5. B2B SaaS Is Being Measured on Efficiency, Not Just Growth
Within SaaS, the conversation in 2025 is very clearly about capital efficiency revenue per dollar raised, payback periods and net dollar retention rather than purely top‑line growth. Guidance pieces and VC commentaries on B2B SaaS in India emphasise predictable ARR, low churn and disciplined customer acquisition.
You can also see this if you compare lists of funded SaaS startups with trackers of unicorns and soonicorns: the companies that continue to attract capital are those that can sustain growth on much less cash than their 2021 peers
Founder takeaway: In your pitch and deck, push revenue quality and efficiency metrics (net retention, CAC payback, gross margin) to the front. “We are default‑alive at current burn” is a funding signal investors love in this market.
6. Tier‑2 and Sector Niches Are Getting Real Attention
Funding rundowns for late‑2025 show more deals coming from tier‑2 and tier‑3 hubs, especially in sectors like EV infrastructure, agri‑supply chains, logistics and industry‑specific SaaS .This isn’t just geographical diversity; it’s investors looking for deeper, less crowded niches where a specialised B2B player can dominate.
Similarly, several deeptech and B2B deals are now centred around specific verticals maritime, mining, industrial inspections, climate resilience rather than generic “horizontal” tools.
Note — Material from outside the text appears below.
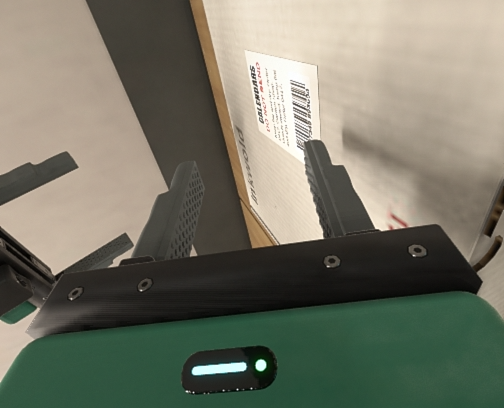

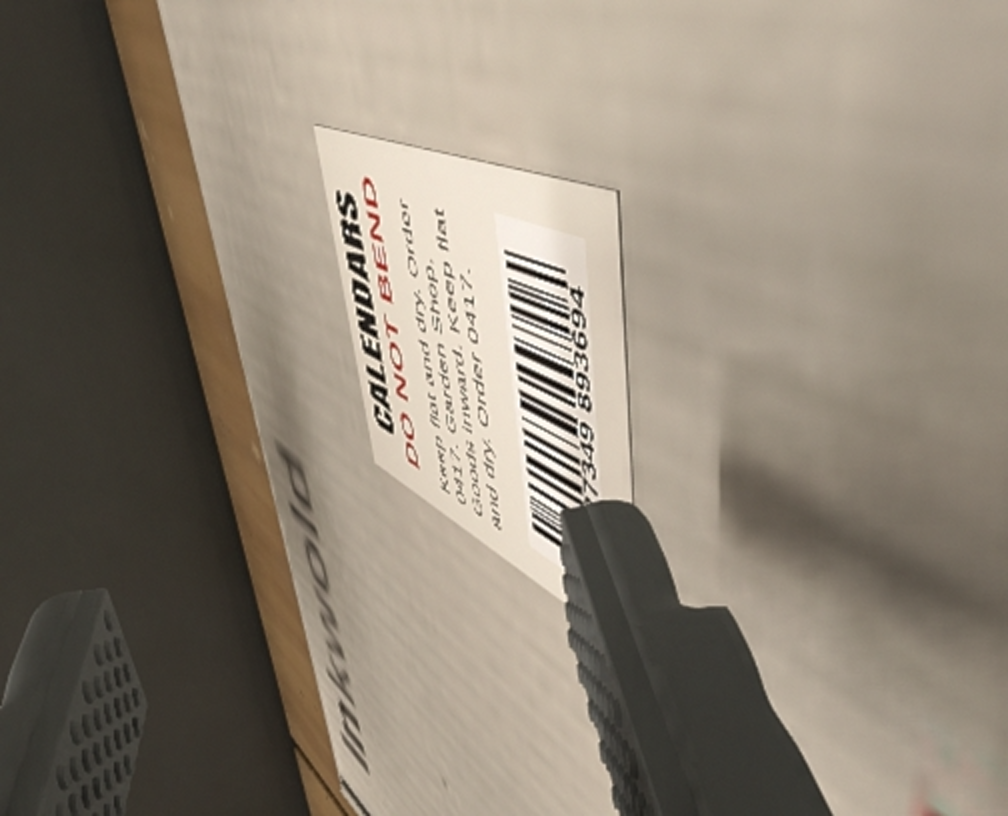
Venture funds that position themselves as “sector experts” are leading many of these rounds.
Founder takeaway: If you’re building for a specific vertical ports, steel, textiles, logistics, healthcare supply chain lean into that focus. A clear, narrow ICP is now a positive signal, not a limitation.
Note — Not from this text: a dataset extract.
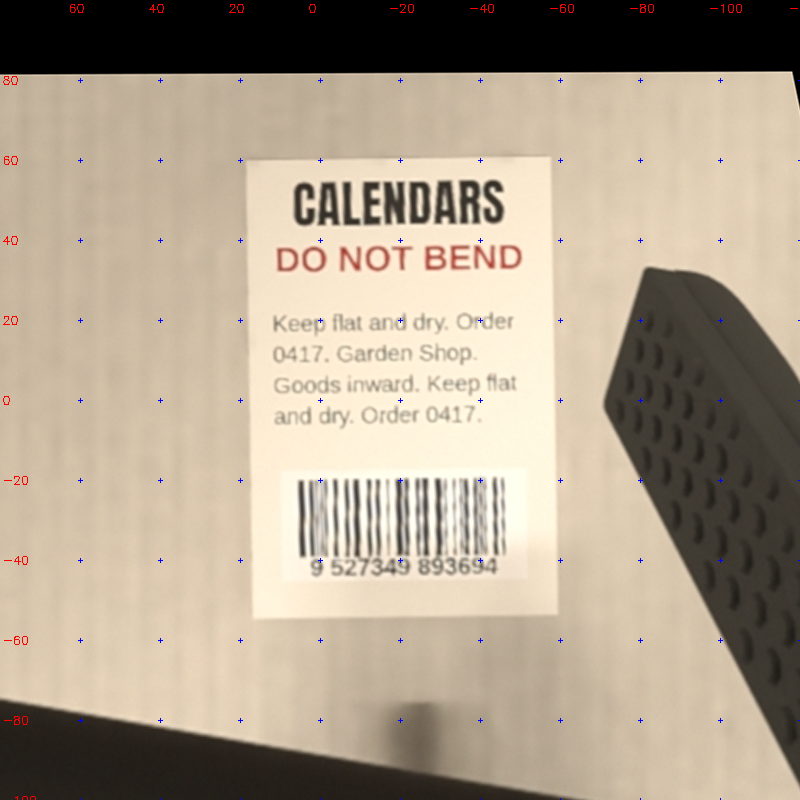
7. Policy and Public Capital Are Becoming Part of the Cap Table
Another under‑reported shift is the role of policy, government programmes and blended capital. Initiatives under the Startup India umbrella and various state deeptech/innovation policies are offering a mix of grants, co‑investment and procurement support
Reports and commentary around 2025 emphasise how defence, space, deeptech and climate startups increasingly tap a combination of venture money and government‑linked schemes—incubation centres, challenge grants, export support.For B2B founders, that means your “funding stack” no longer has to be 100% equity.
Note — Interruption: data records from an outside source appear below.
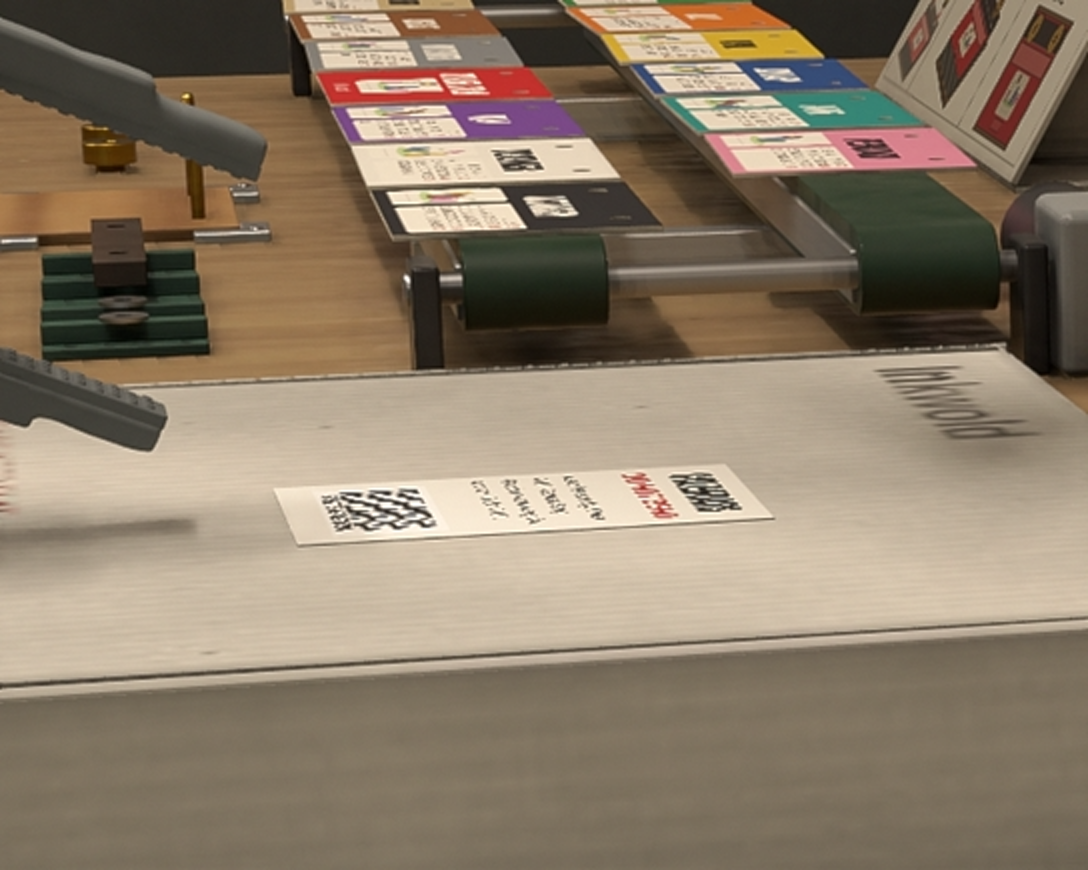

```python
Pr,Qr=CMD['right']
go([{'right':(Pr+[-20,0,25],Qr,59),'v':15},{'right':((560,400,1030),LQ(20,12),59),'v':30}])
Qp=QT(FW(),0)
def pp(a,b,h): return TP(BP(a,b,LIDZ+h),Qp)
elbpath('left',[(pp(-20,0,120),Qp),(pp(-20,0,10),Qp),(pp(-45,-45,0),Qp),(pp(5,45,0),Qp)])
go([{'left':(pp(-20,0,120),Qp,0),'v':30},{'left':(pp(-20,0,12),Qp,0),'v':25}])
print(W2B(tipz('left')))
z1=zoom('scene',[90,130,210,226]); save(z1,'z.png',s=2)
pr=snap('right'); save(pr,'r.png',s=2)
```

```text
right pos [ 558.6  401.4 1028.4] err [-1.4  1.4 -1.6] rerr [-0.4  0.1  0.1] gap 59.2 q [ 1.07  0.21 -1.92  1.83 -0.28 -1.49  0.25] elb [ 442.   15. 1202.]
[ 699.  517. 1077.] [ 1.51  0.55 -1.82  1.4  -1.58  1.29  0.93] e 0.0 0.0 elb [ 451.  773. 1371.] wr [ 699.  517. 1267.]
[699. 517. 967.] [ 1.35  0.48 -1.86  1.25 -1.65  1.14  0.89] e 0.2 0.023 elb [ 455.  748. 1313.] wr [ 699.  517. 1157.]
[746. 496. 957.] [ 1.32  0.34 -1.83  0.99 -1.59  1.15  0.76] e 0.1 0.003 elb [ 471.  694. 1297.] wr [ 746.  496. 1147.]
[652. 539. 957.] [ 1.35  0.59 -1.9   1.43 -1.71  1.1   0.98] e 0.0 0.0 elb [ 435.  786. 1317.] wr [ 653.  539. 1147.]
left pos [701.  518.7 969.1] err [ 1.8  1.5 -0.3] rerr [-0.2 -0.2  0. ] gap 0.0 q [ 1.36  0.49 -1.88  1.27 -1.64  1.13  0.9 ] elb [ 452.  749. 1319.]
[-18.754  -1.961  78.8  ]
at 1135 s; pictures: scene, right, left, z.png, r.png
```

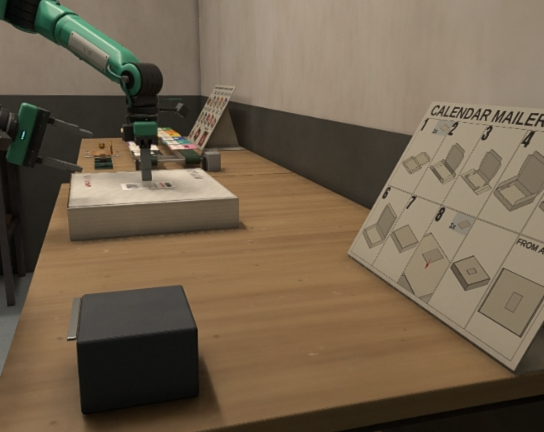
Founder takeaway: Map out the non‑VC capital you can access grants, CSR‑backed pilots, strategic corporate partnerships and present them as part of your financing plan. It shows investors you understand how to de‑risk your runway.
How to Use These Signals in Your Own Fundraise
Taken together, these seven signals suggest that 2025 is a sorting year, not a lost year, for Indian startups particularly in B2B, SaaS, deeptech and defence.
If you’re a founder planning to raise in 2026, use this quarter to:
- Tighten your unit economics and be able to defend them in one slide.
- Position your product clearly in one of the favoured lanes: B2B SaaS, infrastructure, security, deeptech, defence, climate, EV or other hard‑problem domains.
- Identify which funds and programmes are already writing cheques into your exact niche, using trackers and public deal lists.
- Build a narrative that shows you can use less money better than the last cycle’s darlings.
The capital is still there; it has just stopped chasing noise. For serious B2B builders, that’s the best funding environment you could ask for.